Saat Hidup Terasa Memuncak



Adakalanya hidup itu kadang seperti titik puncak, entah kebahagiaan maupun kesedihan. Kekecewaan, keputus-asaan maupun semangat yang menggebu-gebu. Banyak ya perasaannya. Kadang sampai juga di titik jenuh. Merasa bahwa selama ini hanya melakukan yang sia-sia. Bukankah di dunia ini tidak ada yang sia-sia? Memang, namun jika kekecewaan itu memuncak, ia bagai bom yang meledakkan fikiran-fikiran bahwa yang dilakukan tak ada gunanya. Kenapa ya kok muncul fikiran-fikiran tersebut? Mungkin saat itu memang sedang kehilangan makna dari mengapa sampai saat ini masih melakukan hal yang sama.

Ada hari dimana menahan diri kadang sangat melelahkan, tak perlu menunjukkan pada siapapun bahwa ia kuat, tak perlu membuktikan bahwa ia tidak lari dari masalah, tak apa menjadi seseorang yang lemah, tapi hei, memang semua “pencitraan” itu untuk siapa? Bukankah itu dilakukan untuk diri sendiri, bukankah semua pembuktian itu memang untuk menunjukkan pada diri sendiri bahwa ia cukup kuat menghadapi semuanya? Tak menyenangan melepaskan kendali diri, sangat tak mudah menghadapi situasi diri yang meluapkan apa yang selama ini ditahan, itu sama sekali bukan solusi.

Jika seperti itu, memang masalahnya dimana? Masalahnya itu ada di dalam diri, tentang kendali yang dilakukan mungkin memang sedang lemah karena gak bisa menuntut diri untuk kuat terus menerus. Biarkan ia mengendor sedikit untuk kemudian menarik kembali, dengan begitu kekuatannya akan kembali maksimal lagi. Memang tidak bisa menuntut untuk terus menjadi baik, tapi itu semua bisa di usahakan, dan Allah sangat tau usaha yang dilakukan. Seberapa besar perjuangan untuk tidak kehilangan kendali.

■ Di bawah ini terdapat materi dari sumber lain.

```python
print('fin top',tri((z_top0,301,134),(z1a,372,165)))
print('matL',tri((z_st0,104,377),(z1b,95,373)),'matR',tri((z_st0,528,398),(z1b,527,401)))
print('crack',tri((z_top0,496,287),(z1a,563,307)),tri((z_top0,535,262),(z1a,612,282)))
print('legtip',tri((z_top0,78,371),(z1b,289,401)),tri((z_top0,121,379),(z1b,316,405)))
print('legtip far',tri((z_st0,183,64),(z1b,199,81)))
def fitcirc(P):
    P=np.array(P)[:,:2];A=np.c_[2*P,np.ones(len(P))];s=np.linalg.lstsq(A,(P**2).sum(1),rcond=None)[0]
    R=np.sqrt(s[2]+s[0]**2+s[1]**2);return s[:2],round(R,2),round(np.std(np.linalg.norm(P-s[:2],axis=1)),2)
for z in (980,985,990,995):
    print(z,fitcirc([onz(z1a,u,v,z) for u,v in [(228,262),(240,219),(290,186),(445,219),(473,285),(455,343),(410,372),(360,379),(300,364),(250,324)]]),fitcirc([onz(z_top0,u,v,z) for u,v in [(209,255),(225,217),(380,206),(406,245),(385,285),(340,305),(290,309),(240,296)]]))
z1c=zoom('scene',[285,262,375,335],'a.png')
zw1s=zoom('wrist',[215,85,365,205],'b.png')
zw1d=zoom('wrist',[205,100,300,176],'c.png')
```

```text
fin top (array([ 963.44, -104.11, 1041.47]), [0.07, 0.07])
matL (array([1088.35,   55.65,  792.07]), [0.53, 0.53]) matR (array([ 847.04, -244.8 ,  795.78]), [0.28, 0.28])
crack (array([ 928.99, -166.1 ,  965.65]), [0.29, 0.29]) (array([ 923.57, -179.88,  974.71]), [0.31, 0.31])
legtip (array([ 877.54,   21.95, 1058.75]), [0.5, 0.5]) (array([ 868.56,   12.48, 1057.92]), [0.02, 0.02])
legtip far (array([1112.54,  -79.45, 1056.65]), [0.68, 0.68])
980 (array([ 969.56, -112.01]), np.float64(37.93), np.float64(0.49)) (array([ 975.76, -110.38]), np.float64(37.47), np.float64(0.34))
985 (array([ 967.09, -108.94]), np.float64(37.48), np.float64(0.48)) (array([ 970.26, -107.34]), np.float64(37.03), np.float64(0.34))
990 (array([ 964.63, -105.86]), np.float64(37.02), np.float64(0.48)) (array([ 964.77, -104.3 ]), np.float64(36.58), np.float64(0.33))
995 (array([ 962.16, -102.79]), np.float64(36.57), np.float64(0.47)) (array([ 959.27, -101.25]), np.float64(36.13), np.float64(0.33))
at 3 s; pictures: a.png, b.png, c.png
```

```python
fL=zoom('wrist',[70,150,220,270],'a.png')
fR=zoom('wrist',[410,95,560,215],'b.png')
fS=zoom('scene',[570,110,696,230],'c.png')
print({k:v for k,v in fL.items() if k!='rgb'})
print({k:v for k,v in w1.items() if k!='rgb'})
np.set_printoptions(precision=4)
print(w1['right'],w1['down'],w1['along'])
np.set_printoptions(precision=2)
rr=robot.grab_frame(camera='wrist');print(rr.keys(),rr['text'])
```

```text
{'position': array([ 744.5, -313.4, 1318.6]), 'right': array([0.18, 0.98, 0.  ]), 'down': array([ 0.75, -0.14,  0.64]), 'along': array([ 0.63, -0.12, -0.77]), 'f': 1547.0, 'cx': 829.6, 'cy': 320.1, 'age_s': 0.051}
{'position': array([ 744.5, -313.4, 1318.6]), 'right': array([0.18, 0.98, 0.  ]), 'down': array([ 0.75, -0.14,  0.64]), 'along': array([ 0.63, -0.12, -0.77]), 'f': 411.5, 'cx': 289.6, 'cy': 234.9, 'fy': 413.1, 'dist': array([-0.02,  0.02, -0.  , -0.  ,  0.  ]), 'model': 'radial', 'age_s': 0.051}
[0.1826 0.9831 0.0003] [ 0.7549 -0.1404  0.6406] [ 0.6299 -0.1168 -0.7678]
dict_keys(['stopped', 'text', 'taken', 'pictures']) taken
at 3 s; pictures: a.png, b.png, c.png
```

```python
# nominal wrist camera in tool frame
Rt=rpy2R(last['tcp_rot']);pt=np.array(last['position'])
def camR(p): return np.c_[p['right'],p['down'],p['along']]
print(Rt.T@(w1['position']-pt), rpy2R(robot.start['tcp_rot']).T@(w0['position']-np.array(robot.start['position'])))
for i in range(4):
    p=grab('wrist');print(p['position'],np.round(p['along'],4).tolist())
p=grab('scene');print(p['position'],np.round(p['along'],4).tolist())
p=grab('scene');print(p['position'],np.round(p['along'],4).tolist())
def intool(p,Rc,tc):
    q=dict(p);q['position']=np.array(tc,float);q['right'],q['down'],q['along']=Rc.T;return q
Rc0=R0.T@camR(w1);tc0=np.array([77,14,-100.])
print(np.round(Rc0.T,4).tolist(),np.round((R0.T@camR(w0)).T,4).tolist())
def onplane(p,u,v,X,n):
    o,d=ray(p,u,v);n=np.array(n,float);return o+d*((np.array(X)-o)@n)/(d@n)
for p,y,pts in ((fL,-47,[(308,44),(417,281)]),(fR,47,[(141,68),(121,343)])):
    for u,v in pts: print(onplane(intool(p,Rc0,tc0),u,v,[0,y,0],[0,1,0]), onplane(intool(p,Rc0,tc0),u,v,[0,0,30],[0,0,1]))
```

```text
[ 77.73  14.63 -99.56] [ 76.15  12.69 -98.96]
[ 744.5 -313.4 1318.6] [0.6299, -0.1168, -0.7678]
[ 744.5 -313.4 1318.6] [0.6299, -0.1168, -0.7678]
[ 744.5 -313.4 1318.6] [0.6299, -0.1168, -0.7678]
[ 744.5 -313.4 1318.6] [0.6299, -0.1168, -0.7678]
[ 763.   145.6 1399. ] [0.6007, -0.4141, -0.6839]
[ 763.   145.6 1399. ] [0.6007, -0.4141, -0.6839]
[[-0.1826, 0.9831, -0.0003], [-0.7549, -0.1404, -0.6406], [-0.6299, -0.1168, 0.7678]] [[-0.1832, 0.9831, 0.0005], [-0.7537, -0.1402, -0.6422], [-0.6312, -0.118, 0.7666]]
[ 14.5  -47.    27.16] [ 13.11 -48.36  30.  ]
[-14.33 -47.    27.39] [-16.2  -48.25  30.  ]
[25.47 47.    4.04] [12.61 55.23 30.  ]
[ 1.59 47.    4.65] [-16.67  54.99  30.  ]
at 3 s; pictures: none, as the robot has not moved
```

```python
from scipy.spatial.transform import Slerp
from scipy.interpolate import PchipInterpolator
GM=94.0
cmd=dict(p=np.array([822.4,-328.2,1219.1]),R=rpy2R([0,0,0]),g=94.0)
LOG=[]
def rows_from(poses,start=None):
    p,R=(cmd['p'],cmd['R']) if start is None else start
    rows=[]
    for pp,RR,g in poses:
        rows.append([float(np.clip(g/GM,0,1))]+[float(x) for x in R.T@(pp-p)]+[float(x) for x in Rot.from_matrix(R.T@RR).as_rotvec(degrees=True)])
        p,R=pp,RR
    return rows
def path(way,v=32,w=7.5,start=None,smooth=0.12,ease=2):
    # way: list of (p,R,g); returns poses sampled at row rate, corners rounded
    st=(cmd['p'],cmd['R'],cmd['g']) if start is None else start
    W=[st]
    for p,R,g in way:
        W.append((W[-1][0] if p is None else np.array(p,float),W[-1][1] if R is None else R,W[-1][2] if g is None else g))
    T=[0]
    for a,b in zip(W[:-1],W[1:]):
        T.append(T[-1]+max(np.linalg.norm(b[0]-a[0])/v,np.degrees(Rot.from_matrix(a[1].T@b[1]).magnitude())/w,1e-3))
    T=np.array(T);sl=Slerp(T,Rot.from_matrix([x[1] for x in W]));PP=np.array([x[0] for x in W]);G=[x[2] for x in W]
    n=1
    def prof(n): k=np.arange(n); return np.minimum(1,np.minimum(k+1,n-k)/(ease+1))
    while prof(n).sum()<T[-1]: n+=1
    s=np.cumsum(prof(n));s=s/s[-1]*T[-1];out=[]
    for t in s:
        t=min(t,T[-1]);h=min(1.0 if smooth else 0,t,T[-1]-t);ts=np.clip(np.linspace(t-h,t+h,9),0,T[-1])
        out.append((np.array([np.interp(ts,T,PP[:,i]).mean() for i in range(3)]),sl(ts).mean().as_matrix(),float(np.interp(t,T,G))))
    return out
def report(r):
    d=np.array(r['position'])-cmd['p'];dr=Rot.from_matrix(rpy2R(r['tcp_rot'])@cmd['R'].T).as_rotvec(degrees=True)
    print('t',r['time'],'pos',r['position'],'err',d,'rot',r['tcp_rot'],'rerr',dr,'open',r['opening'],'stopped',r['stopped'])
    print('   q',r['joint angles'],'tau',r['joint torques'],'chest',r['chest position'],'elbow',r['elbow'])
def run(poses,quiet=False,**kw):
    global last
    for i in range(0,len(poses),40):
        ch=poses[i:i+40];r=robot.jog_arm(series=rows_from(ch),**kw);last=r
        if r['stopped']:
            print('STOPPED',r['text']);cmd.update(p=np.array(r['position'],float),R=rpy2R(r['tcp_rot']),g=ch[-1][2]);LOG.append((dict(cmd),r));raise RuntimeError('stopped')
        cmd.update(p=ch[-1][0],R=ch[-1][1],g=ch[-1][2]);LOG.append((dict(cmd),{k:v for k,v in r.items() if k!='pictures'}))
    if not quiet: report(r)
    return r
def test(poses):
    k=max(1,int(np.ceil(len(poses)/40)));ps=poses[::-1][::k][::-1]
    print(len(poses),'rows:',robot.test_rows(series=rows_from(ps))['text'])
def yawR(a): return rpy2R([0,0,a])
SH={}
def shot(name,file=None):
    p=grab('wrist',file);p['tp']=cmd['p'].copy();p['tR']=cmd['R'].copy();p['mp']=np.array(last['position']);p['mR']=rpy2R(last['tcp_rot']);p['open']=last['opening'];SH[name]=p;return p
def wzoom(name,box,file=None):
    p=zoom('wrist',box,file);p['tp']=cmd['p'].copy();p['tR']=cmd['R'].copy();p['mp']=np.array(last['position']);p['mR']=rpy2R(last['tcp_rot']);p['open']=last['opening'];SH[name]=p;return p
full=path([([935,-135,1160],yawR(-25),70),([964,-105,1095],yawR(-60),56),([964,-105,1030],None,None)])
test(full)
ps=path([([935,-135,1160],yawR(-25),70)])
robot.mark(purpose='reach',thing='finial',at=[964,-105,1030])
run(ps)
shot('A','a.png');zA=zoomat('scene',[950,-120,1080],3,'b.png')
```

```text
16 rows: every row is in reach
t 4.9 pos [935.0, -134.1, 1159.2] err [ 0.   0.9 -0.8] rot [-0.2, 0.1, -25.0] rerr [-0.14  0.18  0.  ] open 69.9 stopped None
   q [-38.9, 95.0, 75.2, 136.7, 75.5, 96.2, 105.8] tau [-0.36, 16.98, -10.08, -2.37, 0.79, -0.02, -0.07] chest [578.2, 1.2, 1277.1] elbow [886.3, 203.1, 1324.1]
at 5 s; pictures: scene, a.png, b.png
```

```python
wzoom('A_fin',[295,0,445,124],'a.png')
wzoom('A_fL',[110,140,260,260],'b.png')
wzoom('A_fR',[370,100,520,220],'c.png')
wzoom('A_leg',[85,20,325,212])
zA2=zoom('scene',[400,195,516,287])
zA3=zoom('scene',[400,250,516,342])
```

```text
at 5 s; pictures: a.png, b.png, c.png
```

Jangan marah pada keadaan meski kadang merasa sangat berhak. Jangan terus merasa lelah meski rasanya sakit hingga ke tulang. Adakalanya memang waktu untuk jatuh, tapi Allah selalu memberi kesempatan untuk berdiri lagi. Tak apa bersakit-sakit dulu, barangkali menemukan kenikmatan pada rasa sakit itu sendiri. Hanya percayalah, bahwa apa yang dilewati ini tidak dilakukan sendiri, melainkan ada Allah yang selalu menemani. Jangan bosan dengan semua hal yang mungkin dianggap remeh orang lain, selama tau itu bermanfaat dan itu sebuah kebaikan, mungkin dari sana mendapat keberkahan yang berlipat lipat. Mungkin dari sana sumber kebaikan yang akan datang dari berbagai arah dan bertubi-tubi. Percayalah, bahwa tak ada kebaikan yang sia-sia.

Beri waktu diri untuk rebah, asal jangan lengah. Beri kesempatan untuk berkeluh kesah dan jeda dari mimpi yang mungkin goyah. Tidak apa-apa, semua akan baik-baik saja. Pada akhirnya kita akan kembali menjalaninya lagi, pada akhirnya yang terjadi ya tetap terjadi. Di dunia ini hanya bertugas untuk menjalani, semua alur ceritanya, Allah yang menyiapkannya. Allah yang membasuh hati untuk siap di gunakan lagi. Bangun percaya dalam diri kembali, dan bangunkan mimpi yang tinggi, meski pada akhirnya terseok-seok, diri tau bahwa ia sedang menjalani tugas mulia sebagai seorang hamba yang berusaha.